Creativity, however, is the most important thing for Jorge Samuel Gutiérrez González, chef of the Manchester City. In his position, he needs to convert typical English fare into healthy food, such as waffle-shaped sweet potatoes. He believes that investing in gastronomy and nutritionists is money well spent, because if players get injured less, the club saves money. As for the players, it’s been shown that the biggest stars are having longer careers than usual because, very early in their careers they understood the value of nutrition and applied it. You reap what you sow.

“Eating more foods of plant origin helps cardiovascular health, sports performance and to prevent cancer, the scientific evidence is very clear”, says Chef Alex Pirla, who has explained the wide variety of recipes and possibilities that are also available in vegetarian, vegan or flexitarian diets. In fact, plant-based protein is not only good for people, it is also good for the planet. He highlights the role that Heura (a type of vegetable-based meat) is beginning to play. “It’s like eating chicken, because you like the flavour, but you save deforestation and killing animals.”

“Sometimes it’s enough that a dish is well presented for the athlete to find it acceptable”

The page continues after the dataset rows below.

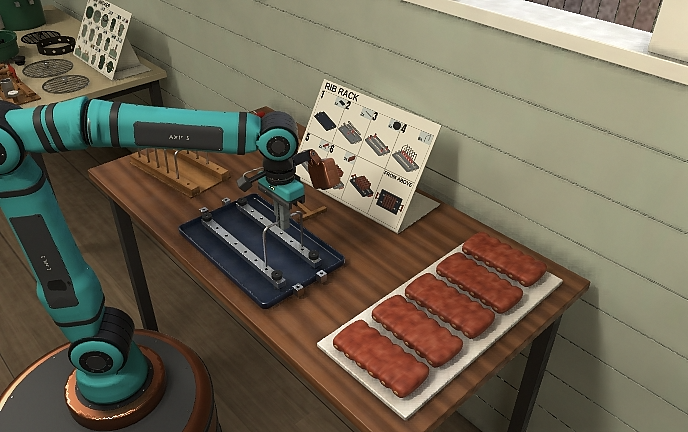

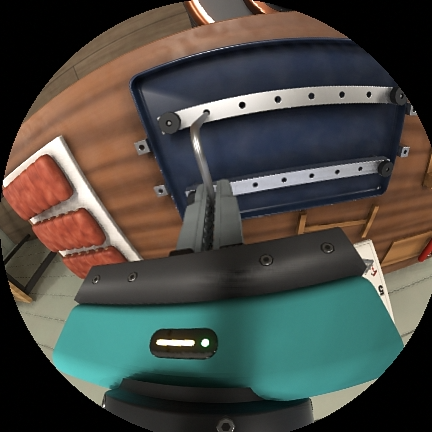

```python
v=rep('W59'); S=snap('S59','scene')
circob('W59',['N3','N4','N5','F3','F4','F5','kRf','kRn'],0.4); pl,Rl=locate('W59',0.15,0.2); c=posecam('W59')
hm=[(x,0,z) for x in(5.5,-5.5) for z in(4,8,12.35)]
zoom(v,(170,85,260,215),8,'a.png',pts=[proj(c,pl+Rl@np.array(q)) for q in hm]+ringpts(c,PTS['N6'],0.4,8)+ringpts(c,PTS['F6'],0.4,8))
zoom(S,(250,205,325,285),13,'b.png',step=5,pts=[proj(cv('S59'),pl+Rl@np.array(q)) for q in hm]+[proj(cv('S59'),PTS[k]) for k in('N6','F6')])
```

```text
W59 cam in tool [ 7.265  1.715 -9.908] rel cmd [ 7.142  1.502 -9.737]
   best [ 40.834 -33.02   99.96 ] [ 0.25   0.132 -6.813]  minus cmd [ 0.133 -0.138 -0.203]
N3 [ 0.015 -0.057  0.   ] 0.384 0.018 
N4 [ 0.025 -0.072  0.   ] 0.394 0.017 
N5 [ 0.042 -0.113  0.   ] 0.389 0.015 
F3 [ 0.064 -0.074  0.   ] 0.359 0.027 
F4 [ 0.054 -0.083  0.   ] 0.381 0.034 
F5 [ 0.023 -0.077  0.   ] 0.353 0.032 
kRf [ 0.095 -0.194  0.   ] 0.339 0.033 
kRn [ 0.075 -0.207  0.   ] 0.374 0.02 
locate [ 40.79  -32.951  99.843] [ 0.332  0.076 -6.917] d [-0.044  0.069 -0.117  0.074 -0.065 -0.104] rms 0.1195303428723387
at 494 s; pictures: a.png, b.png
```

As an example of his range, he cooks a lentil tart, which although contains pulses, is not a heavy food. Accompanied by a beetroot purée, because it helps oxygen reach the muscles, and avocado. It also influences the presentation of the dishes. It is very important, in his opinion, because if a player has to eat food that they don’t like, they shouldn’t be put off at first glance at least. Sometimes the player will accept it if it is well presented.

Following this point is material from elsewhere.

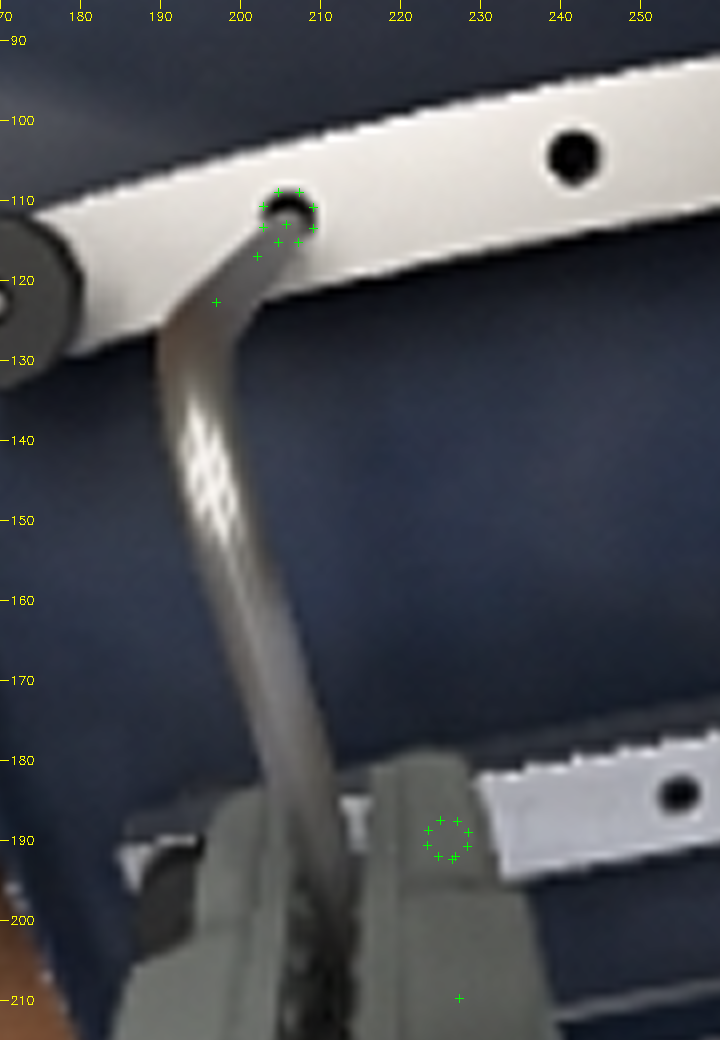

Finally, Josep Maria Kao has praised the virtues of Chinese food for athletes. “It’s one of the oldest and healthiest”, he said, and has everything that players need: “good texture, it goes into small portions easily and it’s easy to digest.” After working with the women’s Barça players, Marc de Dios faced a challenge that entailed planning menus for a player who was celebrating Ramadan, i.e. to solve all the energy needs of the day in two evening meals. There he coincides with Kao’s main thesis that athletes have to enjoy sitting at a table, when he concluded: “if you haven’t eaten all day, you can’t find steamed broccoli.